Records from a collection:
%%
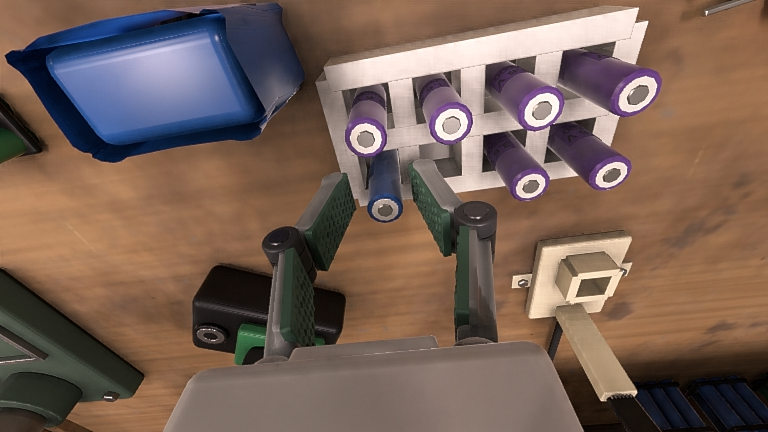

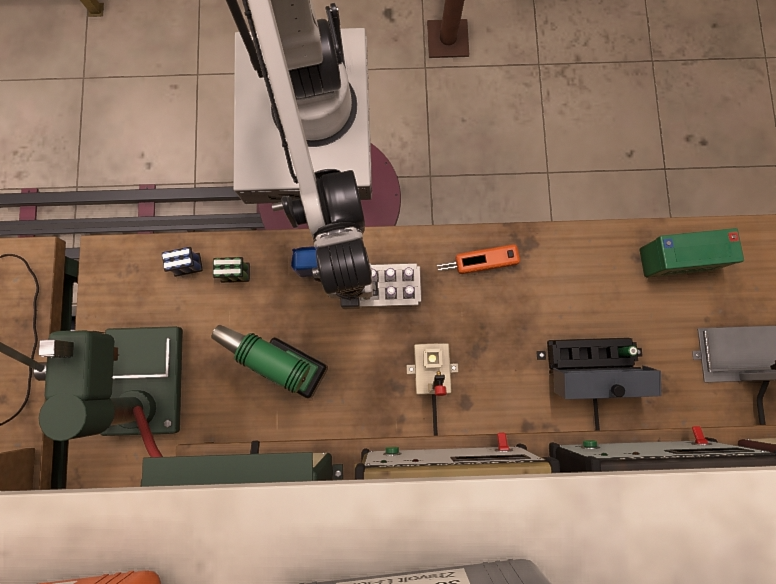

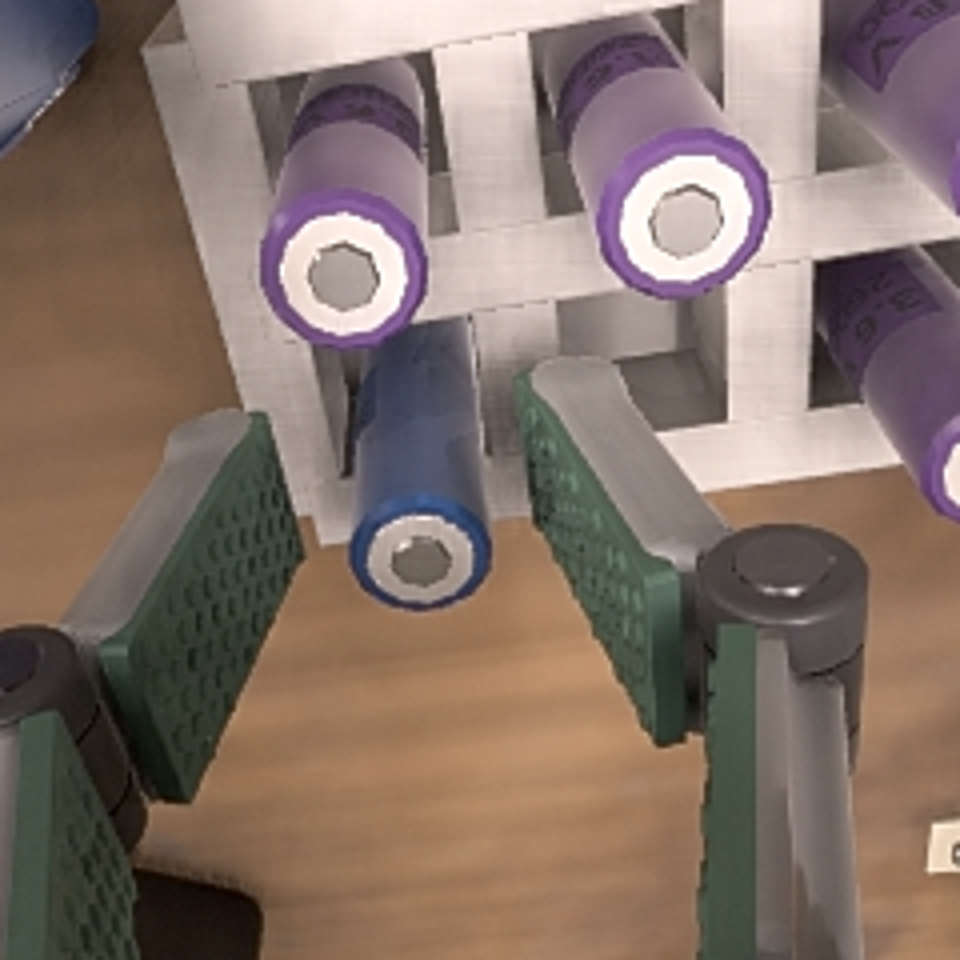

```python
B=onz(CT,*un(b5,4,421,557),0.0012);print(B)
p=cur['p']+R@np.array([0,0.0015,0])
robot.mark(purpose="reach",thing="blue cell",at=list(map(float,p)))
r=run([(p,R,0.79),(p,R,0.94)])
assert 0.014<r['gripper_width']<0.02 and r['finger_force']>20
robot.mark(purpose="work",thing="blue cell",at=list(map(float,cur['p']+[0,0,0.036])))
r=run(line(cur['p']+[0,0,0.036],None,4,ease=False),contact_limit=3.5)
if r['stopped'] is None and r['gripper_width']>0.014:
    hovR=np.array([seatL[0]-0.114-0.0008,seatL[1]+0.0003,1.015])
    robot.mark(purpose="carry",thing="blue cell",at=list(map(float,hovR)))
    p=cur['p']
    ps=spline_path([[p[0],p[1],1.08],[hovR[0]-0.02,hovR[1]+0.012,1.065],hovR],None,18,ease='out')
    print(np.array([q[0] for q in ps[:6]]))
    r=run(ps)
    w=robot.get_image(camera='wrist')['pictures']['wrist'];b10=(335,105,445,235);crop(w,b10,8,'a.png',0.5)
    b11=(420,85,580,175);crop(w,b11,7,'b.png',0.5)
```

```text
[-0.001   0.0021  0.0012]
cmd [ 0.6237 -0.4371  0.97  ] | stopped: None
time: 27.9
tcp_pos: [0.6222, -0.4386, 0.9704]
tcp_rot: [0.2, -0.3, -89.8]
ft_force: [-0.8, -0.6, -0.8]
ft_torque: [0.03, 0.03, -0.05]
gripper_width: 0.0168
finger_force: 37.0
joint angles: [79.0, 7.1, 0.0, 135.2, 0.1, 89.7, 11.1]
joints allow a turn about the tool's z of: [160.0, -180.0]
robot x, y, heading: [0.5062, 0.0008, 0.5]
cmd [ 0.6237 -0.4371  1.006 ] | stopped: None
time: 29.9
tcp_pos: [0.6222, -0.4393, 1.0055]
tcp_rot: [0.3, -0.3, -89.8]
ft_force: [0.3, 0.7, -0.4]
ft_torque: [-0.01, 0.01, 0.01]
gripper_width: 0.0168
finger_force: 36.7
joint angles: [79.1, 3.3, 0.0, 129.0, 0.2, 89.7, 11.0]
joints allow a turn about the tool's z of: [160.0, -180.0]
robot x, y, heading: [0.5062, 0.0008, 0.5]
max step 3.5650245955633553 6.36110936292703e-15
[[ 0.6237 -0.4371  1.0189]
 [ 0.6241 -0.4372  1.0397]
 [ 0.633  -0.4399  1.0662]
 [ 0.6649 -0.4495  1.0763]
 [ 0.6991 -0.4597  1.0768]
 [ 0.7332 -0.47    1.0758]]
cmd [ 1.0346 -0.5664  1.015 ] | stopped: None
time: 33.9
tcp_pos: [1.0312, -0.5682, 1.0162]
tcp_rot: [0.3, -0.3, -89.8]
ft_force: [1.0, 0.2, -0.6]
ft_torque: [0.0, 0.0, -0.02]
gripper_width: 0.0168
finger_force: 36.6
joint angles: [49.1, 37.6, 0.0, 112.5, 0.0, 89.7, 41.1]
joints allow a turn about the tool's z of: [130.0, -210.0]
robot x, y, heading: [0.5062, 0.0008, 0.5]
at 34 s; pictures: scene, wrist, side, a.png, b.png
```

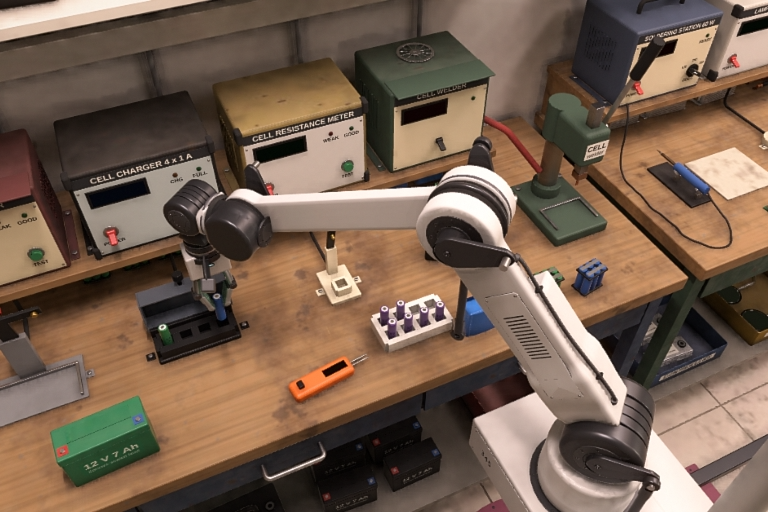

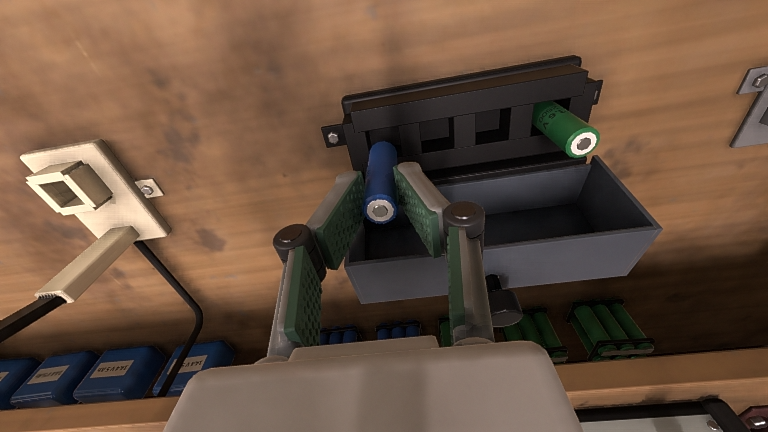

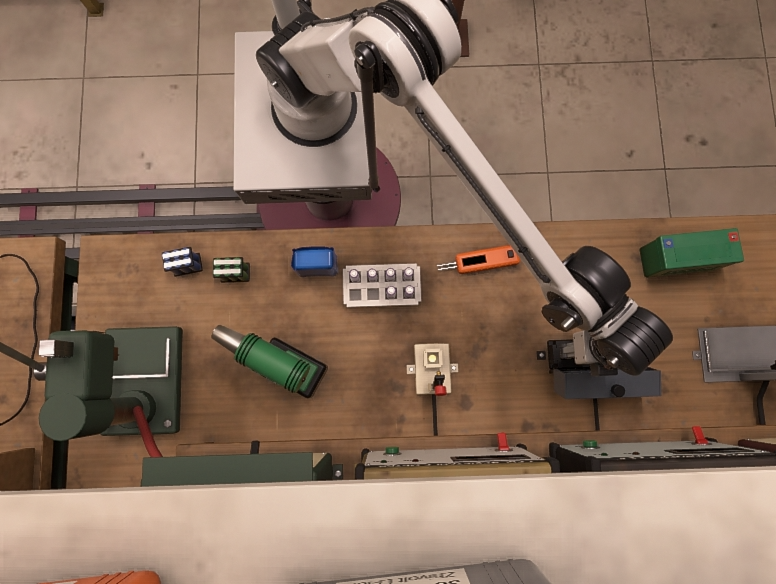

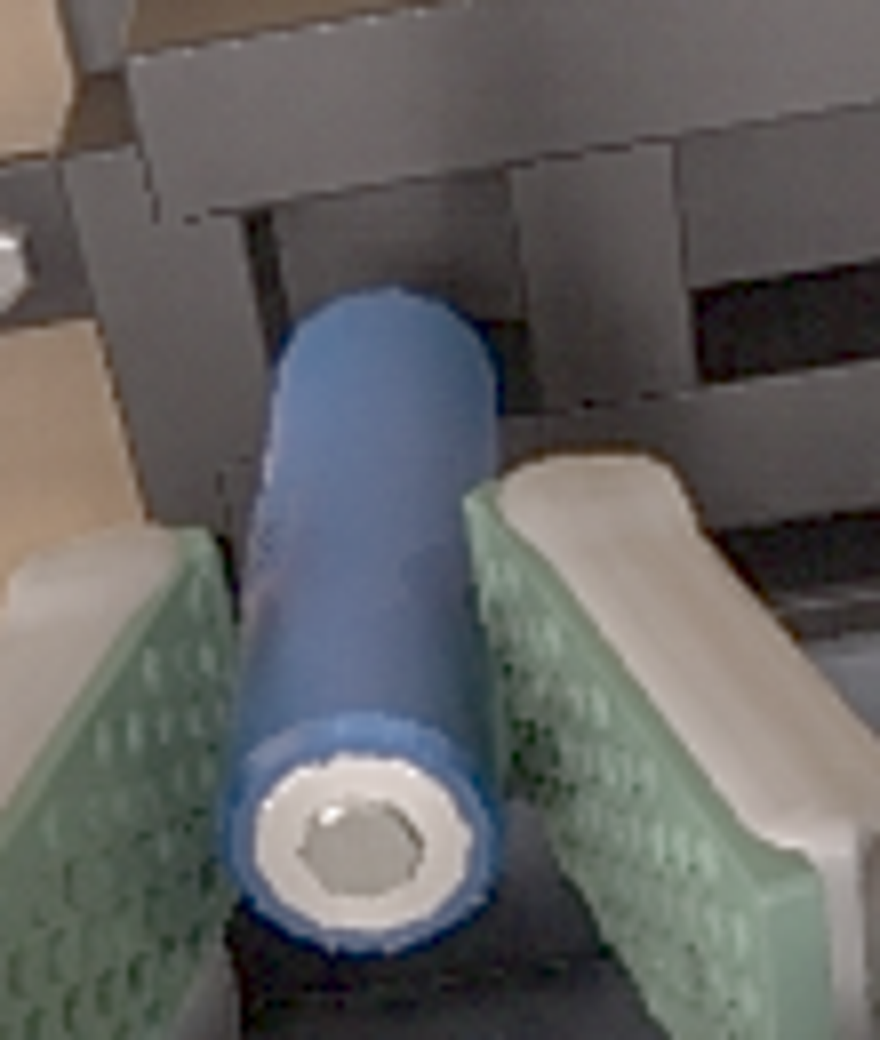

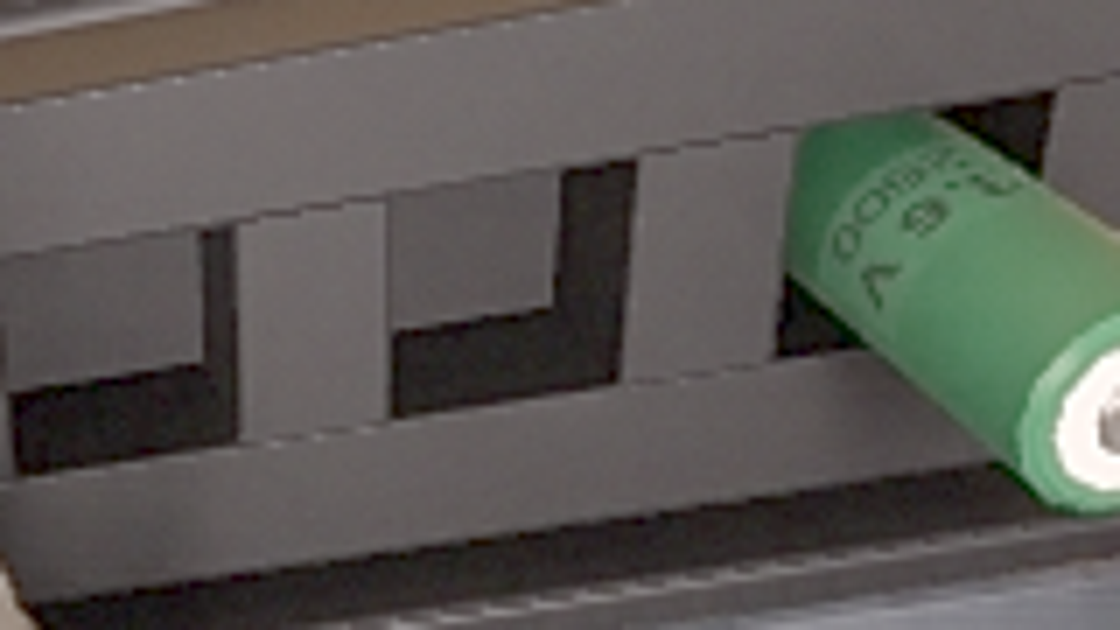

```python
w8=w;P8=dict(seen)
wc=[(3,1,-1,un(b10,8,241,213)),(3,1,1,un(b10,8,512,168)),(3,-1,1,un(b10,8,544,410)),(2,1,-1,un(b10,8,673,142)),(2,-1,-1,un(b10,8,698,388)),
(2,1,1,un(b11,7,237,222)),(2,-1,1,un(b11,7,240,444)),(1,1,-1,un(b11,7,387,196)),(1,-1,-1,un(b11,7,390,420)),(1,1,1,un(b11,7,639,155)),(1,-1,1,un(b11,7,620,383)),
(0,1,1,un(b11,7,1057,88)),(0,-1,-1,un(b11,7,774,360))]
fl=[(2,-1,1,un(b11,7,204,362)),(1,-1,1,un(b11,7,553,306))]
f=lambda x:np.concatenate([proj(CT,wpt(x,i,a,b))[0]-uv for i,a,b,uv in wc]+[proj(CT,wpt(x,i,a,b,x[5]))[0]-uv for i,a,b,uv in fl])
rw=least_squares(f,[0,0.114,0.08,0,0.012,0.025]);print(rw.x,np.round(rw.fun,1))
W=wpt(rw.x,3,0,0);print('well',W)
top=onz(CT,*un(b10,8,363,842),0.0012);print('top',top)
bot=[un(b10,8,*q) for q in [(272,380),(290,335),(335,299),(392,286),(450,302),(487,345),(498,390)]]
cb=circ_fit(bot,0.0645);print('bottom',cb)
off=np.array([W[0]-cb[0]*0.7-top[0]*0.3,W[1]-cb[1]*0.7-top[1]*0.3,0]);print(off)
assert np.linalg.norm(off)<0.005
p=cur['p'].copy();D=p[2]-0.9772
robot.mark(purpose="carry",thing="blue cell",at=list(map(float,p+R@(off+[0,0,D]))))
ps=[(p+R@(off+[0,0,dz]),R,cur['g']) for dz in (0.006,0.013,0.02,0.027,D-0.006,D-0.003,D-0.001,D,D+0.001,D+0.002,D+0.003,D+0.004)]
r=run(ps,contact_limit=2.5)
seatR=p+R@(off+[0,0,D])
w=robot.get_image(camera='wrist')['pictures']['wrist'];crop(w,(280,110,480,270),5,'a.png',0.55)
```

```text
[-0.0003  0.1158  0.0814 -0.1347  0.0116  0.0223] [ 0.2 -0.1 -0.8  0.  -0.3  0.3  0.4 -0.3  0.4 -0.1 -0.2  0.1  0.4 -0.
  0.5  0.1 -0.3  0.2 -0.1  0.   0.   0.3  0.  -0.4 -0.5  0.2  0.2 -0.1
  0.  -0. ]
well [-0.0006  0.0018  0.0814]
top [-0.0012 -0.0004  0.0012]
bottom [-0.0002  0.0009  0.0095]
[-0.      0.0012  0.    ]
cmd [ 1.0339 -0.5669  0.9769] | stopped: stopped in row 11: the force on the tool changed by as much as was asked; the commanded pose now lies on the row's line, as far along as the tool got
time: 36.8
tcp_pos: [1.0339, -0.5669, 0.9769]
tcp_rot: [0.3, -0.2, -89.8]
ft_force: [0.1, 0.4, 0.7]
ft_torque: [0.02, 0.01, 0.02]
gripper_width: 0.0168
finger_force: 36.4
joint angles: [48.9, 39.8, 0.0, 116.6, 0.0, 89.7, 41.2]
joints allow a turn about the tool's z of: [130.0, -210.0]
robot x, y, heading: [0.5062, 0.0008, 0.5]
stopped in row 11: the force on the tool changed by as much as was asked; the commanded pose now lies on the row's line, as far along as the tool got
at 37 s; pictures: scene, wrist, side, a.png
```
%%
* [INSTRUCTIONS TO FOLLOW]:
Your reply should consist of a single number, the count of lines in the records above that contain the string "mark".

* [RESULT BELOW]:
4